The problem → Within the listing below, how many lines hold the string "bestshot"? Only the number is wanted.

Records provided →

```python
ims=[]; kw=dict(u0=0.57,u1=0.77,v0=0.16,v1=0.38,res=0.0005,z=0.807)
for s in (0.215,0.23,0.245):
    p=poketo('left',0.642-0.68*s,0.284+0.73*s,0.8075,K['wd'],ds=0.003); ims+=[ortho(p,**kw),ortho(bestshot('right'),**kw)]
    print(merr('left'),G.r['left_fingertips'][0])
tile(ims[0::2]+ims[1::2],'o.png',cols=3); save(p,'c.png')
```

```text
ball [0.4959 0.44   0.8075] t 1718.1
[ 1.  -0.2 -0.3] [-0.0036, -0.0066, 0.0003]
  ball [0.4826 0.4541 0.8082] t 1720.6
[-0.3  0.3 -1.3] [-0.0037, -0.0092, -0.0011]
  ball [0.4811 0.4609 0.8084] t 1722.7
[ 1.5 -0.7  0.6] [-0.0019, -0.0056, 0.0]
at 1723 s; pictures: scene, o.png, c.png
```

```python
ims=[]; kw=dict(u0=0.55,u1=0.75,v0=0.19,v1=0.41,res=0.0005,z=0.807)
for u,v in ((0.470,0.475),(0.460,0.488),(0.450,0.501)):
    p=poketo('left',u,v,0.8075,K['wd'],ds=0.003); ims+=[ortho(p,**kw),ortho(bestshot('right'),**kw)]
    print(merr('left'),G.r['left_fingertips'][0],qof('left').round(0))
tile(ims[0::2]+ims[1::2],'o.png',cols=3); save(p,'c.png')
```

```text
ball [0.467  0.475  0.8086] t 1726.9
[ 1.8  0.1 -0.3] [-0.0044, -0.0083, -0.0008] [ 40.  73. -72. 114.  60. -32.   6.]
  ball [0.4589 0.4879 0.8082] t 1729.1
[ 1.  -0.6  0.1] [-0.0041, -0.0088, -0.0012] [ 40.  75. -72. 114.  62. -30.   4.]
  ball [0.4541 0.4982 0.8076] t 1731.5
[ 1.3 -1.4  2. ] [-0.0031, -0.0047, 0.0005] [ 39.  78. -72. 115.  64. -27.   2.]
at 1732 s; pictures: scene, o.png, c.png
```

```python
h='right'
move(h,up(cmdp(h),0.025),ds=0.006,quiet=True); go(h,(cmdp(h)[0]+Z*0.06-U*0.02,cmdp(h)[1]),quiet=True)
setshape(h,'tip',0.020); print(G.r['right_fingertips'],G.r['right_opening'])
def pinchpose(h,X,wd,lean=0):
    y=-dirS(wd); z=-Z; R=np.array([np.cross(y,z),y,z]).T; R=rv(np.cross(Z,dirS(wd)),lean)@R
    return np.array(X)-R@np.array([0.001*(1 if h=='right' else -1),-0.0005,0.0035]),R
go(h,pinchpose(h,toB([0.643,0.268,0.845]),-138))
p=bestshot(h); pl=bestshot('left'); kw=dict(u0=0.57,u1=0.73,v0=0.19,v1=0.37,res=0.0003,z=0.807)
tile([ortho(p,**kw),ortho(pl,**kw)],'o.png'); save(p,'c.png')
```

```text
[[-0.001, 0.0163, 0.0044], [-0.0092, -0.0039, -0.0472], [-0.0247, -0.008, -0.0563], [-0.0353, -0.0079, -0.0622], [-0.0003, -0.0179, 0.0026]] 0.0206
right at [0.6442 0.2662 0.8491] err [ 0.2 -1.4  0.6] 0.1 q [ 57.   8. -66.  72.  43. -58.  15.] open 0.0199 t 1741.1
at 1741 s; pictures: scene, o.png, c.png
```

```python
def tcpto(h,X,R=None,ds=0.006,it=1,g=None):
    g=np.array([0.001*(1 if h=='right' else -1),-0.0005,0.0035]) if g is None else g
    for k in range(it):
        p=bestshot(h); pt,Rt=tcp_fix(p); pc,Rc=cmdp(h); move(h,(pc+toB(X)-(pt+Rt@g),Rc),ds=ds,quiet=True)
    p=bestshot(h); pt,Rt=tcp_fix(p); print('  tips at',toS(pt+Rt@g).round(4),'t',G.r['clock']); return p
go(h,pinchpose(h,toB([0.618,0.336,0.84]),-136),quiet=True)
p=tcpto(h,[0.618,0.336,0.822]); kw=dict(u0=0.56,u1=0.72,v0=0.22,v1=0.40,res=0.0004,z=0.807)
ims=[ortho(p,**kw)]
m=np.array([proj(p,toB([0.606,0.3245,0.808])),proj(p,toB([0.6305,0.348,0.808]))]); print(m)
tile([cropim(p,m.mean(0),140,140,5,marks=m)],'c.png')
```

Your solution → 5